2023年7月31日月曜日

[8247] 読書

 ●読書

 碁点温泉。売店があり僅かな本が売られている。そこに子供が数人、一人は床で、一人は椅子で、あとは立ち読み。今は夏休み。ここにはプールもあるので家族連れが多い。係の人としては売り物を勝手に地べたに置いて読んでもらっては困る。

 これを見て思った。大学の文学部を廃止するってのを聞いたことがある。昨今の大学や社会は効率と採算を重要視し、若者を営利企業の戦士にしたがる。世の中、実用書と自己啓発本ばかり溢れて文学書などいらないわけだ。政治家は文学など読まないし、ノーベル文学賞を受賞した大江健三郎などは政府に盾突くから、そのような考えを育む文学など必要ないと思っているのかもしれない。しかし文学は個々人の成長には不可欠だと思うよ。
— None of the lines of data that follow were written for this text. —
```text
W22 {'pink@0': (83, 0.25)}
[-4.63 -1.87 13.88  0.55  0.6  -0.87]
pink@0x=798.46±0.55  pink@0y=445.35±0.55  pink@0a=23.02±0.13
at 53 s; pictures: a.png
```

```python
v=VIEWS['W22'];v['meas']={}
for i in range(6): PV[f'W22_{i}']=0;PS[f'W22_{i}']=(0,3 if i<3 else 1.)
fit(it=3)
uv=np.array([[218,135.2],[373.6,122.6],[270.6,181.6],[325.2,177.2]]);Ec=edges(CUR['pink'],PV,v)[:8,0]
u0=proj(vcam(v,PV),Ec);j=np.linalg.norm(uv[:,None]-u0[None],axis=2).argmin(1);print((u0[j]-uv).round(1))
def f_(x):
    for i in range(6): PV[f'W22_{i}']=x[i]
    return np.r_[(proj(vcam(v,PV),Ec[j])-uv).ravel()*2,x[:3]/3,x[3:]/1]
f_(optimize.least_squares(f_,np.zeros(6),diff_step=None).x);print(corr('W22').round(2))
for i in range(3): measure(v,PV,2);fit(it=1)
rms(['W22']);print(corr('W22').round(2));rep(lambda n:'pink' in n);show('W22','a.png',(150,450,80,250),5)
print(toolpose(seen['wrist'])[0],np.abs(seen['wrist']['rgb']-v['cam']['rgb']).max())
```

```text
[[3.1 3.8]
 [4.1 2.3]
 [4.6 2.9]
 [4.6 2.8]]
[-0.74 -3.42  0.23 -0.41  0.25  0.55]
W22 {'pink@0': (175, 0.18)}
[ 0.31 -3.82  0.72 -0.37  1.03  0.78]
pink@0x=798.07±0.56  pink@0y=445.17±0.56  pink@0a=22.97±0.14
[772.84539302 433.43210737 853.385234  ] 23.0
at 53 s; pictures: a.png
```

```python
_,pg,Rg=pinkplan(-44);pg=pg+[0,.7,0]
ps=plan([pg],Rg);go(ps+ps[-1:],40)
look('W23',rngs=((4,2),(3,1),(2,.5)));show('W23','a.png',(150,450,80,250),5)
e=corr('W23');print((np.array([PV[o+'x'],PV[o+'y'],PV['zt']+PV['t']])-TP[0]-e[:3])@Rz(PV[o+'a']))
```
 ところで読書する人の方が長生きすると聞いた。外面の快楽や効率だけを求めるのではなく、読書は思考停止を阻止し精神を豊かに柔軟にする。食べ物は身体を作り、文学や詩は頭の栄養になる。

「世が住みにくければ、住みにくい所をどれほどか、寛容て、束の間の命を、束の間でも住みよくせねばならぬ。ここに詩人という天職が出来て、ここに画家という使命が降る。あらゆる芸術の士は人の世を長閑にし、人の心を豊かにするが故に尊とい」:夏目漱石『草枕』より

 ならばここに読書スペースを作ったらどうだろうか? 図書館とは違った各家庭にあるいらない本を集めて本棚に並べ、地べたにマットを敷く。あとは勝手に読めばいい。